A small wave comes in, and we let it pass beneath us.
“She’s our scent match,” I explain. “She’s going to be in this house, in our bed, in our lives.
And she has something in her past that wants to harm her, that scares her, and it took her a long time to finally come clean.
We owe her the same thing, and we owe it to her before, not after, she finds out from someone else. ”
Luca sits quietly and nods.
Ace pushes his wet hair off his face. “Yeah. I hate it, but you’re right.”
“So we tell her. And the other thing…” I say.
They both stare at me, brows furrowing.
“I’ve got someone looking into Daniel Nixon back in LA. Another one is going through his finances and background.”
Luca’s jaw tightens. “I fucking want him in a room with me for ten minutes.”
“I don’t need ten,” Ace says, quiet, watching the horizon. “I need four.”
“Nobody’s touching him yet,” I state. “First, let’s work out what we’re dealing with. Then, we make a decision with Adelaide because it’s her life we’re protecting, not ours.”
Luca groans as if protesting but then nods, as does Ace.
A swell rises under us and passes again, the boards tilting and settling.
“We tell her not who we are but who we were. That’s a different thing, and she needs to understand that before we tell her we were mercenaries. That we only took out the worst of the worst. Never innocents.”
“I prefer contracted specialists,” Luca explains with a grin on his face.
“Did you ever consider,” Ace starts, to nobody in particular, “that we’re basically the sexier version of Dexter.”
Luca rolls his eyes hard, and I let out a bark of a laugh.
“Think about it. We had a code—only ever hurt people who absolutely deserved it. We kept it separate from our day-to-day activities, where we had hobbies. I’m just saying that Dexter had a harder time of it than we did, and he’s considered a hero in certain circles.”
“We’re nobody’s hero,” I say.
“We could be,” Ace offers with a shrug. “The right marketing.”
“Highly doubtful,” I respond.
“Reframing might help,” Luca contributes.
“Nope. We’re not pitching this as Dexter when we tell her.”

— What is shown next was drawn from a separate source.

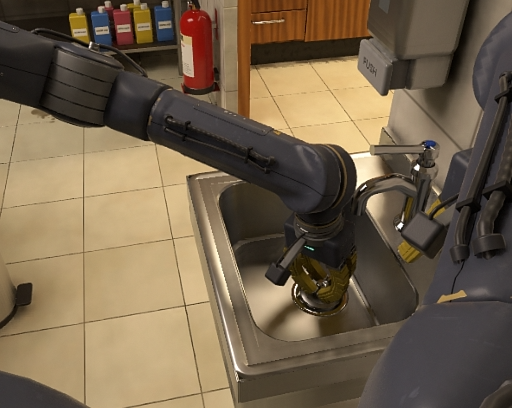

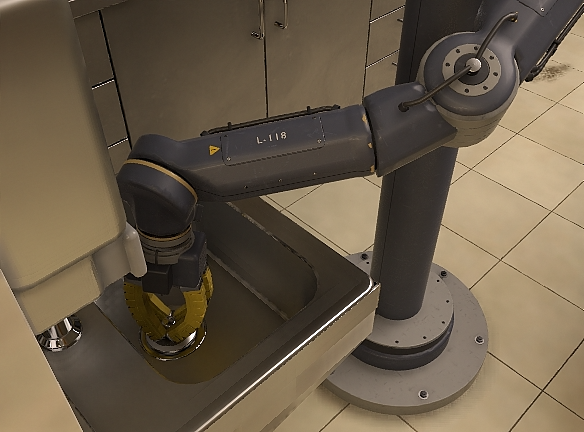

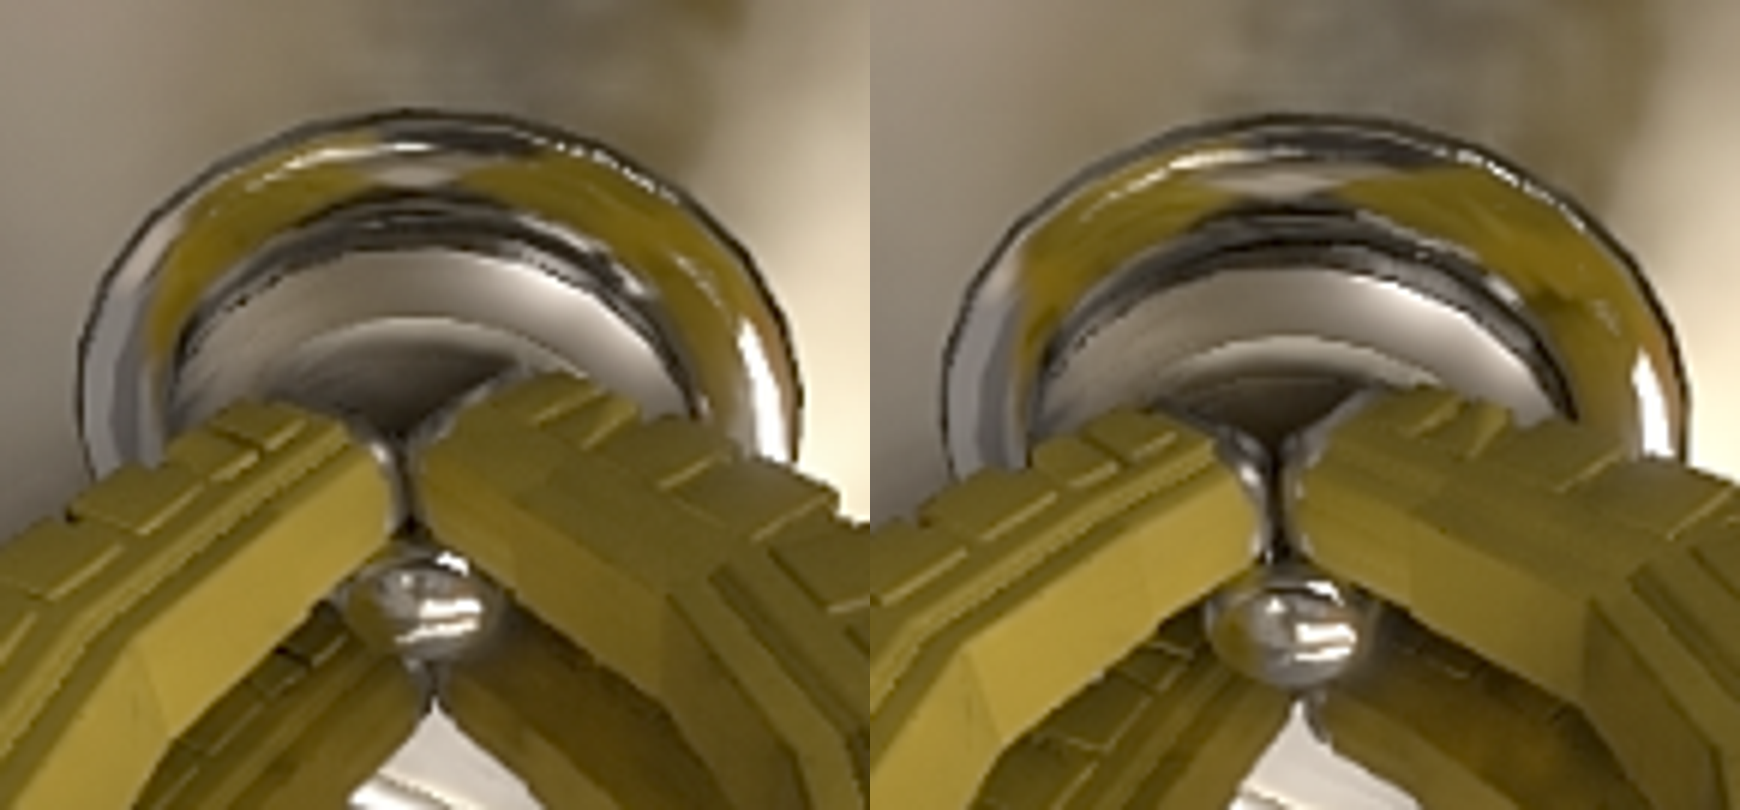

Luca is laughing now, despite himself, and I let them wind down because this is what we do. We spiral into comedy when the subject is serious. We’ve always done it. It’s how we managed years of work that would have broken most people and still came out of it with most of our humanity intact.
“Okay,” Ace says, settling. “So how do we do this? Practically.”
“We sit down with her,” I explain. “Probably in the morning when she’s relaxed and fed. We give her the whole picture on how we got into it, why we stayed, why we left, what we’ve done since.”
“And if she walks?” Luca asks.
“She won’t,” I state. “know her. She’s steadier than we think she is, been through a lot.”
“Fuck,” Ace mutters. “I’m not going to sleep tonight.” He’s rubbing his jaw and staring at the water, frowning.
Nobody says anything for a moment, just a gull cutting across overhead.
“She should be good, I think,” Luca adds. “I told her that I’d done bad things and wasn’t proud of it or that man anymore.” He stares at me. “I preempted. In case.”
“So did I,” I say.
“Me too,” Ace offers.
“Then she’s been warned. We’re not dropping it cold but filling in a picture she already knows is there.”
A larger set starts rolling in from the outside. Ace eyes it, positions himself. “Last wave,” he says. “Then in.”
He takes the wave. Luca and I follow.
Adelaide is worth every difficult conversation we need to have, every uncomfortable truth.
She came to us on a surfboard out of a mess we didn’t cause, and she’s going to walk through worse with us because she chose us, and we’re going to earn it, every single day, for the rest of our lives.
Starting tomorrow, when we tell her the complete truth.